In the end, it was the transition to democracy and its accompanying freedoms that prompted them to reinvent themselves. Bardem, a prominent member of the Spanish Communist Party (PCE), abandoned symbolism and allusion in favor of more direct cinematic forms in keeping with the Party's strategic slogans. He shot the trade union-allied road movie El puente (Foul Play, 1976) and reconstructed the tragic assassination attempt on labor rights activists in 1977 in Siete días de enero (Seven Days in January, 1978). In Die Mahnung (The Warning, 1982) he recalled the Bulgarian politician Grigori Dimitroff who, during a show trial by the Nazis in the 1930s, refuted the communist involvement in the Reichstag fire and pushed the formation of popular fronts.

Berlanga, on the other hand, directed the polyphonic sarcasm of the driving forces of society and the underprivileged classes, which played a role already in Los jueves, milagro (Miracles of Thursday, 1957) and above all in Plácido (1961), at the decadent elites and the new power structures, for example in La escopeta nacional (National Rifle, 1978). He also picked up on earlier projects, such as a scene from Bienvenido Mister Marshall which he was not allowed to film at the time: 50 years later, Berlanga turned it into the short film El sueño de la maestra (The Teacher's Dream, 2002).

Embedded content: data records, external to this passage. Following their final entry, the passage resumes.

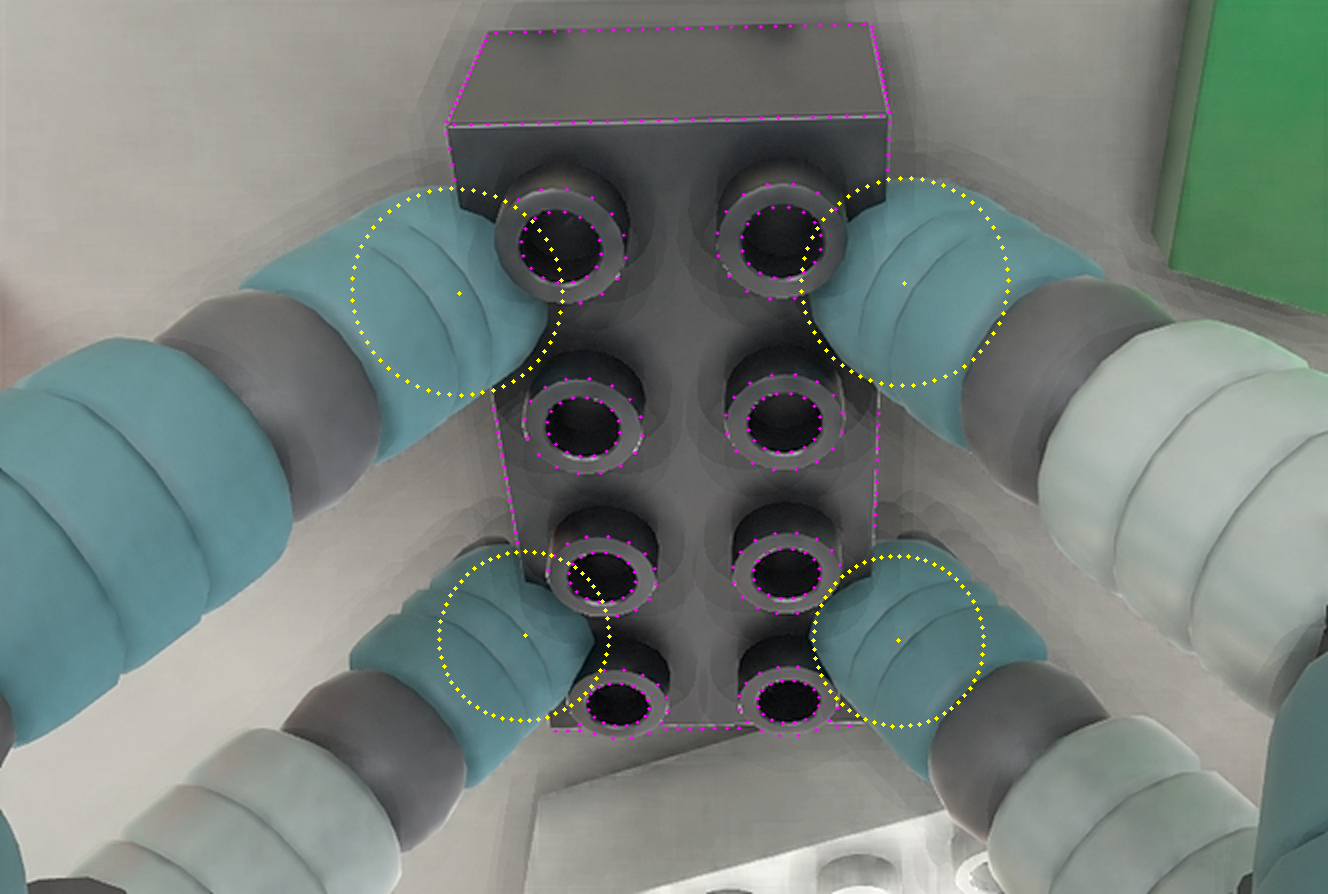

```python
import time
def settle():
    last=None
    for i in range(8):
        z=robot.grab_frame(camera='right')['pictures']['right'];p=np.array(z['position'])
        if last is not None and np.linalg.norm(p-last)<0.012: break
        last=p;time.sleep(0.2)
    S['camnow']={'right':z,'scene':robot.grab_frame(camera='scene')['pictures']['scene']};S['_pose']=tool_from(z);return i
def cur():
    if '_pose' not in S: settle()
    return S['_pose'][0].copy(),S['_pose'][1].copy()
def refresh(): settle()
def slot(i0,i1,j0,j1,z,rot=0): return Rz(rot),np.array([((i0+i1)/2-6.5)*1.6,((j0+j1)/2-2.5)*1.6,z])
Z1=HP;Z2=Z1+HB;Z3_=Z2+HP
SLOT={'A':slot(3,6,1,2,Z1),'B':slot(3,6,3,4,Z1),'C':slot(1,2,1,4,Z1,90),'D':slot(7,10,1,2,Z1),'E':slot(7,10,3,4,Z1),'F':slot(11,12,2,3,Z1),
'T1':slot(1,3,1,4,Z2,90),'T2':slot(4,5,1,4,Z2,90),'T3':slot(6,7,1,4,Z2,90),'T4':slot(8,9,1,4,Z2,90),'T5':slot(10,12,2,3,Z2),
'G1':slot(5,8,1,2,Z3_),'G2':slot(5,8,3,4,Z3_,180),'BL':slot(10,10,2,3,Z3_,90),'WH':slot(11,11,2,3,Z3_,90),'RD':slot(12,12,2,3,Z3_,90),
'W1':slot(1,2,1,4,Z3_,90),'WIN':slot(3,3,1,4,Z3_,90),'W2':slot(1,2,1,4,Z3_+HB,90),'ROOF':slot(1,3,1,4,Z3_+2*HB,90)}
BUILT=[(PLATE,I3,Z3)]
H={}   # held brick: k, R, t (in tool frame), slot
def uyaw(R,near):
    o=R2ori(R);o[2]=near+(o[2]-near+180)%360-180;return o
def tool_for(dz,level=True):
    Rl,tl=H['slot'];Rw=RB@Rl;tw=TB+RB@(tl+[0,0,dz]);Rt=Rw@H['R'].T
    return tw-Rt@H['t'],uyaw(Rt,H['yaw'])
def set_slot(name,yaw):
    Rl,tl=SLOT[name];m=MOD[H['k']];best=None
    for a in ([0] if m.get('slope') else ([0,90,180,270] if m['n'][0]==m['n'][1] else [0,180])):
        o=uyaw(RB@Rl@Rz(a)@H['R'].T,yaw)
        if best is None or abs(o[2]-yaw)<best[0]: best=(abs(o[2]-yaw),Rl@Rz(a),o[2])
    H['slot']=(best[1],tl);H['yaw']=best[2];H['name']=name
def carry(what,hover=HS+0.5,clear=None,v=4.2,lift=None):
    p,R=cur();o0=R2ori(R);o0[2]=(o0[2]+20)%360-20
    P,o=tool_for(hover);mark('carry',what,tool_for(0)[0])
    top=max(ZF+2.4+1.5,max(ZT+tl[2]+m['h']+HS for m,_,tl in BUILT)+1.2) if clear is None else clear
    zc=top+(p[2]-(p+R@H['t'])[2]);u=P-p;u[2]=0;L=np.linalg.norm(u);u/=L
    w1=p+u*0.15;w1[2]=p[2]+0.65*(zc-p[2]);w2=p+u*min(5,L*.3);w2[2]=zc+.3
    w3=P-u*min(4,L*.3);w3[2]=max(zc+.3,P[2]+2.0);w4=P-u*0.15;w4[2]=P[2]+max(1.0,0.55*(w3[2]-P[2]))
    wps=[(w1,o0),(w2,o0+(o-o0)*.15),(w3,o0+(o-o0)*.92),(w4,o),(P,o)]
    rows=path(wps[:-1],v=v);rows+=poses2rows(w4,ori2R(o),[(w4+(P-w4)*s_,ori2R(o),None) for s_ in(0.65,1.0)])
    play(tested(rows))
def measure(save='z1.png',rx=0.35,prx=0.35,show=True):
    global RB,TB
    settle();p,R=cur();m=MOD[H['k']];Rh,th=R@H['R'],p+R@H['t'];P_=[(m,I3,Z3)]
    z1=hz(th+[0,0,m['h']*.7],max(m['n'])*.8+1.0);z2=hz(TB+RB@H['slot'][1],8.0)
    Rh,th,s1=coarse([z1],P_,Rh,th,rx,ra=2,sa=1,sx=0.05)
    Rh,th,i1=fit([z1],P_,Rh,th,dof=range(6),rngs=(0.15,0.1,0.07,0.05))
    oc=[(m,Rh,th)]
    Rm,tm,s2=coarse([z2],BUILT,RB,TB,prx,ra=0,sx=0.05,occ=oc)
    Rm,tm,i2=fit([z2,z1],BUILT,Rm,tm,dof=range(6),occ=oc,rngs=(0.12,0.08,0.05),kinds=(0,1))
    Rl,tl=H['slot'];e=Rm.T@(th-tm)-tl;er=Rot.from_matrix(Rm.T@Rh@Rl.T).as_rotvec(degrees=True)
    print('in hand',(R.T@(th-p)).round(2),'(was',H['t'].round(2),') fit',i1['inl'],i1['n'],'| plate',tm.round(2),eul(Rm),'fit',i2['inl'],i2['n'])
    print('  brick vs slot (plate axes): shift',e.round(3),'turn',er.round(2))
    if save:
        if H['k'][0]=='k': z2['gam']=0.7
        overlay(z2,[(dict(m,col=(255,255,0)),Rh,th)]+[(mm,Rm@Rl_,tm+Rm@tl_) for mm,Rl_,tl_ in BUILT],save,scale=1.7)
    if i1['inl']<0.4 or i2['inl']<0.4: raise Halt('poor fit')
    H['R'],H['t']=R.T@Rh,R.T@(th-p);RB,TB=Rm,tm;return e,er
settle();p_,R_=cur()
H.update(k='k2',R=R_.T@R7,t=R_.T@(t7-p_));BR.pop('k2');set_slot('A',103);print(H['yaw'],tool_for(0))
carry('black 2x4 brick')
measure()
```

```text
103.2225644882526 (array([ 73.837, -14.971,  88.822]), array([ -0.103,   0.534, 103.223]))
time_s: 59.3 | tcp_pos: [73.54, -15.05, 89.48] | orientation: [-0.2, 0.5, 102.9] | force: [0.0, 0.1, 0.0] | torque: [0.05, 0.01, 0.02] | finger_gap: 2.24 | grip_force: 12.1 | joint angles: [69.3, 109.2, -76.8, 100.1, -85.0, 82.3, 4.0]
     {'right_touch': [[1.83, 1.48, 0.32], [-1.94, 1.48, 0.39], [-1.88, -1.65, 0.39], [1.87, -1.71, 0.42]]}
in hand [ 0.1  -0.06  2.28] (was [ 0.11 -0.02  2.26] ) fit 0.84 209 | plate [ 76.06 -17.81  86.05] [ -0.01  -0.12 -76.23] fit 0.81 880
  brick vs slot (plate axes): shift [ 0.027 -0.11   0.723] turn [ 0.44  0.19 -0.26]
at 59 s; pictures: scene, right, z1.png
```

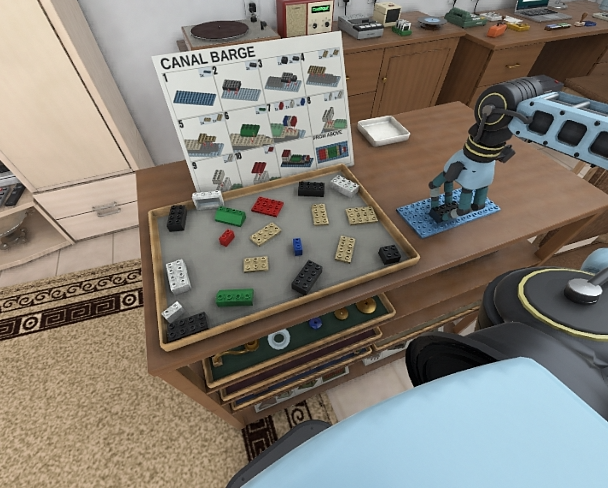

The features selected for the retrospective are sometimes combined with short works that enter into dialogue with them. De Kuleshov a Berlanga (From Kuleshov to Berlanga, Guillermo García-Ramos, 2004) portrays a dispute between the filmmakers during the shooting of Esa pareja feliz; the artist Pierre Molinier, creator of [Mes jambes] (My legs, 1965), influenced Berlanga's Tamaño natural (Life-size, 1973) through his photomontages and transvestite self-portraits in which he androgynously fuses his body with those of female mannequins. The counter-information documentaries Amnistía y libertad (Amnesty and Freedom, 1976) and Hasta siempre en la libertad (Forever in Freedom, 1977), secretly filmed and projected by the Madrid film collective during the last stages of the dictatorship, expand the screenings of El puente and Siete días de enero, which were commercially distributed as related fictions by comrade Bardem.

A remark on gender politics is still due: For Bardem, the situation of disadvantaged women is an important topic in films such as Calle Mayor and its "sequel" Nunca pasa nada (Nothing Ever Happens, 1963). But it is also important to address Berlanga's defeatist misogyny, expressed as a fear of female superiority in the fascinating Tamaño natural.

Much remains to be said about the five decades of active film work by both directors: Berlanga, for example, was president of the Filmoteca Española and, before collaborating with screenwriter Rafael Azcona, devised the Mediterranean havens of Novio a la vista (Boyfriend in Sight, 1953) and Calabuch (1956). For the Viennese cinema audience, an eccentric gag at the end: Berlanga repeatedly mentions the past "Austro-Hungarian Monarchy" in his films as if it were a good luck charm. Are you ready for a cinephile quote search? (David Asenjo Conde)

David Asenjo Conde, film historian, expert on Spanish cinema and curator of the Bardem & Berlanga selection, will accompany the retrospective with introductions to the screenings.

The retrospective is generously supported by the Spanish Embassy in Vienna.


Due to the developments around COVID 19 our screenings could unfortunately not take place as originally planned from March 14, 2020.